Félix et Meira: recensione in anteprima del film in concorso a Torino 2014
Torino Film Festival 2014: in Félix et Meira un uomo che vive alla giornata e una donna della comunità ortodossa di Montreal s’incontrano per caso e cominciano a frequentarsi. Ma liberarsi del presente non è cosa facile. Maxime Giroux gira un film cauto e giusto che forse rischia di tenere a distanza.
Gli opposti si attraggono, soprattutto al cinema. Dai mélo alle commedie classiche americane, i film hanno descritto persone con caratteri, ceti sociali e razze diversi che si avvicinano inesorabilmente superando le barriere. Il canadese Maxime Giroux (quello di Demain) mette in scena due personaggi davvero ai due estremi opposti: di classe, di religione e di personalità.
In Félix et Meira è al solito il fato che fa incontrare i due protagonisti, che però si capiscono con un semplice sguardo. Colpo di fulmine? Troppo generico. È più giusto e bello pensare che Félix e Meira si capiscano al volo e si inizino a frequentare perché sono alla ricerca di qualcosa di simile, pur essendo da parti opposte della barricata: una svolta radicale nelle loro vite.
Siamo nel Canada francese. Félix vive senza soldi né grandi ambizioni. La cosa però non lo preoccupa molto, dal momento che il suo ricco padre sta morendo. Tutt’altra vita è invece quella di Meira, ragazza ebrea della grande comunità ortodossa di Montreal, sposata con un rabbino e già con un figlio.
Nonostante le solide certezze del suo ambiente, Meira è in cerca di qualcosa di diverso: ed è appunto quasi incredibile che lo trovi proprio nell’eccentrico Félix. Il loro incontro è destinato a segnare l’inizio di un sentimento più forte di ogni barriera sociale. Dopo essersi incontrati per caso i due incominciano a frequentarsi sempre di più…
La società francofona quebecchese e la comunità degli ebrei ortodossi di Montreal. Da questa differenza già ben marcata, che è un po’ l’assunto del film, parte l’opera di Giroux: che nei primi minuti del film alterna la storia privata di Félix e la storia privata di Meira. Ovviamente colpisce di più, perché inserita in un contesto pieno di regole e ben definito, la storia di lei.

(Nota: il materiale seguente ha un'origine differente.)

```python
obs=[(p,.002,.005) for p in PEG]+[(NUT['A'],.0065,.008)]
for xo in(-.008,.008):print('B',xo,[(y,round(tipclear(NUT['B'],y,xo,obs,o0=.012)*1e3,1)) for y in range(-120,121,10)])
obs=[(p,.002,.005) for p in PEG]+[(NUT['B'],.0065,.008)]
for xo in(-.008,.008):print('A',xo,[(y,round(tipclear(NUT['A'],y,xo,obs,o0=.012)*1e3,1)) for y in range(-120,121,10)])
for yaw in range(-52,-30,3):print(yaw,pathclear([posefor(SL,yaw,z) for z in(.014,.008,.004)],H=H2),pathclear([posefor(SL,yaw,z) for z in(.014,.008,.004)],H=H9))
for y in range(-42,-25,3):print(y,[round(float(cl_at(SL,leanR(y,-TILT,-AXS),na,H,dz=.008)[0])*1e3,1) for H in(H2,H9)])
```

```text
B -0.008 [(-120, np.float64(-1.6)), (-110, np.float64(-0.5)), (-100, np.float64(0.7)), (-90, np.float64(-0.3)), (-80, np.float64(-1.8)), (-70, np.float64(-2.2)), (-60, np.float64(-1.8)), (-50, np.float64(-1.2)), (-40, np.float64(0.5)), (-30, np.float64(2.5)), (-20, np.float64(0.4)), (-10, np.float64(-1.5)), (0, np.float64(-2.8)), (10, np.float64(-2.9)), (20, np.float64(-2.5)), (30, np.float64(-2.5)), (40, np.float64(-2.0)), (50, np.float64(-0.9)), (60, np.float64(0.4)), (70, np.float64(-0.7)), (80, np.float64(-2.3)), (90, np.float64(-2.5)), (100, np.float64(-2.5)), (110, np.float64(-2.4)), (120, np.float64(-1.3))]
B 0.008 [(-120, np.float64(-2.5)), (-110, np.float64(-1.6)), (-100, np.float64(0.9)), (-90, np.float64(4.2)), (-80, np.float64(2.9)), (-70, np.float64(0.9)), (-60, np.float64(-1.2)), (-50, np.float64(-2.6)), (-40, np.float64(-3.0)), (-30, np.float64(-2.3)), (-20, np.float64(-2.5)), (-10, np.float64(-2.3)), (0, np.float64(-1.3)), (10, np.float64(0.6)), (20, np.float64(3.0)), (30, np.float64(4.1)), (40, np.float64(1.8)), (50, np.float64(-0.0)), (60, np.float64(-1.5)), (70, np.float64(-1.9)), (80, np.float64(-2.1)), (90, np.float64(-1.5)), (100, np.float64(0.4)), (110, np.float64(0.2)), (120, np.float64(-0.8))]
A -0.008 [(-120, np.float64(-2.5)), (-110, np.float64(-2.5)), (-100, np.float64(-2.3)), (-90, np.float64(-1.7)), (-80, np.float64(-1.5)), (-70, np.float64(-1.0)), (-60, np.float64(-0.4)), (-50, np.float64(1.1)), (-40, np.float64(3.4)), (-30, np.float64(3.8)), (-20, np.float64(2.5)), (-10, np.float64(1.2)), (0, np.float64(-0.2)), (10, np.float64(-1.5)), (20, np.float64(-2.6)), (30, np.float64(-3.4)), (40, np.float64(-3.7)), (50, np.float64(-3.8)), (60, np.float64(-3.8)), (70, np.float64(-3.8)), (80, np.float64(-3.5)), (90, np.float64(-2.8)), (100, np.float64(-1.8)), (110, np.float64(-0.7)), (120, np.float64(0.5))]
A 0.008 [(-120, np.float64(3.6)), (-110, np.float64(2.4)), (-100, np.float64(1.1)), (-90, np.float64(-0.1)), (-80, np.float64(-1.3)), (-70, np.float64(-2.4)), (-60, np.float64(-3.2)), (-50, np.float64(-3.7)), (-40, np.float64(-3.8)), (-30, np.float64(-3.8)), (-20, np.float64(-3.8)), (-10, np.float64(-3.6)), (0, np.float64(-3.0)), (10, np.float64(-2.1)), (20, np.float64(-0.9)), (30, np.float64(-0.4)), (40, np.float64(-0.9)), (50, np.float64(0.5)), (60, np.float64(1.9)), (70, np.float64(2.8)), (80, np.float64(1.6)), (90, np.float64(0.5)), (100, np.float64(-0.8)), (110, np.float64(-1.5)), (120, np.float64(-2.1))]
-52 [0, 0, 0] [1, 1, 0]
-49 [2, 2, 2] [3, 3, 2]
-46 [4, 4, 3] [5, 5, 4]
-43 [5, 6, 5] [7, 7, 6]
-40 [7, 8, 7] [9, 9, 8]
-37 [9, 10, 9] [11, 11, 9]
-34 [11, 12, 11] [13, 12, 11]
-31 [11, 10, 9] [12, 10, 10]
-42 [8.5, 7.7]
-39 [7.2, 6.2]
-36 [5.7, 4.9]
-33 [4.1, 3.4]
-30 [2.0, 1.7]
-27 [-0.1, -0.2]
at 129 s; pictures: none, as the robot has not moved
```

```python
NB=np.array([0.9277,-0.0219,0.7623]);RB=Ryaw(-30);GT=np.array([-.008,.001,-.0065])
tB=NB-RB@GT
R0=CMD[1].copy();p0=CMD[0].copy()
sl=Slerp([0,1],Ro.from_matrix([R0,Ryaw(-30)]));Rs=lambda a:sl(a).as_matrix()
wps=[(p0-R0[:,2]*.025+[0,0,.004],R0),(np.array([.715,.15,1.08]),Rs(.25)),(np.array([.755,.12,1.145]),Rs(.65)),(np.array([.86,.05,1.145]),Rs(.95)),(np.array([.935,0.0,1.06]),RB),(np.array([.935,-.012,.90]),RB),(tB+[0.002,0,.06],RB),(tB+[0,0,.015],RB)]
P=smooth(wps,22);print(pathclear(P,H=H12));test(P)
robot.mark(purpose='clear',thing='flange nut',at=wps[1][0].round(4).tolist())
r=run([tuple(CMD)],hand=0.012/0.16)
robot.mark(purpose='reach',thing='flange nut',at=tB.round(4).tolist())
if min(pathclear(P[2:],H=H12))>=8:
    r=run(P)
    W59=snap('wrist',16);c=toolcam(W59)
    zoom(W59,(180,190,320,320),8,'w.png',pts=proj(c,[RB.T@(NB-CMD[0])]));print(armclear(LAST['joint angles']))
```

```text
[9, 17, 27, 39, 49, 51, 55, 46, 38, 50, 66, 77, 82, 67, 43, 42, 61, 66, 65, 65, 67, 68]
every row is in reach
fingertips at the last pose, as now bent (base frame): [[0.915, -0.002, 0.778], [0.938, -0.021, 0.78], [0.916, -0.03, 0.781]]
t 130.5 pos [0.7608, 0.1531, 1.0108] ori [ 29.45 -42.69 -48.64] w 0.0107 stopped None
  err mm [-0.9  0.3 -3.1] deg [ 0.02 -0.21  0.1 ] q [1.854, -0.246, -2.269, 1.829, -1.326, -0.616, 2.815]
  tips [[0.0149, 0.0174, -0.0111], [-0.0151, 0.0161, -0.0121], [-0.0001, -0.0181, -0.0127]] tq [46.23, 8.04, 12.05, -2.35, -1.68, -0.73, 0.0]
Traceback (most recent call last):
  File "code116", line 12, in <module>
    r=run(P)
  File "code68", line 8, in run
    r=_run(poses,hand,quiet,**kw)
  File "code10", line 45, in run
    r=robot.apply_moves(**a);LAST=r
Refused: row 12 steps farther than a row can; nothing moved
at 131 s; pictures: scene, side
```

Il marito ad esempio le vieta di ascoltare musica. Meira infatti adora nascondersi in camera, mettersi su le cuffie e ascoltare musica ad alto volume in segreto, nascondendosi da tutti. Ma è un atto immorale. Un tempo poi la donna adorava disegnare, ma è rimasto un hobby personale senza alcuna possibilità di altri sbocchi. E se lei non vuole più avere figli, invece il marito insiste perché continuino a farli.
Giroux scrive in punta di penna e dirige con cautela una storia che non è mai urlata, che si prende i suoi tempi per far affiorare per bene i due caratteri e per far entrare lo spettatore nei rispettivi mondi dei personaggi. È anche vero che il film dà spesso la sensazione di essere in ogni scena sempre un po’ troppo più lungo del dovuto, e questo rischia o di far entrare lo spettatore nella storia troppo tardi o di tenerlo direttamente a distanza.
Non è affatto un brutto film Félix e Meira, anzi, anche se può peccare di schematismo agli occhi dei più critici (avrebbero comunque le loro ragioni per pensarlo). Ha anche almeno un paio di scene che restano nel cuore e ti lasciano ipnotizzato davanti allo schermo: basta vedere la scena di ballo nel locale latino, oppure la scena dei due protagonisti di notte fra le luci di New York.
Il finale poi è di quelli che scaldano il cuore, e lasciano la sensazione che sia l’unico finale possibile. Giusto per la trama, giusto per i protagonisti, giusto persino per lo spettatore. Ecco: forse il limite più grosso di Félix e Meira, nel caso ne esista davvero uno, è proprio quello di essere sin da subito fin troppo “giusto”.
Voto di Gabriele: 6.5
Félix et Meira (Canada 2014, drammatico 105′) di Maxime Giroux; con Martin Dubreuil, Hadas Yaron, Luzer Twersky, Melissa Weisz.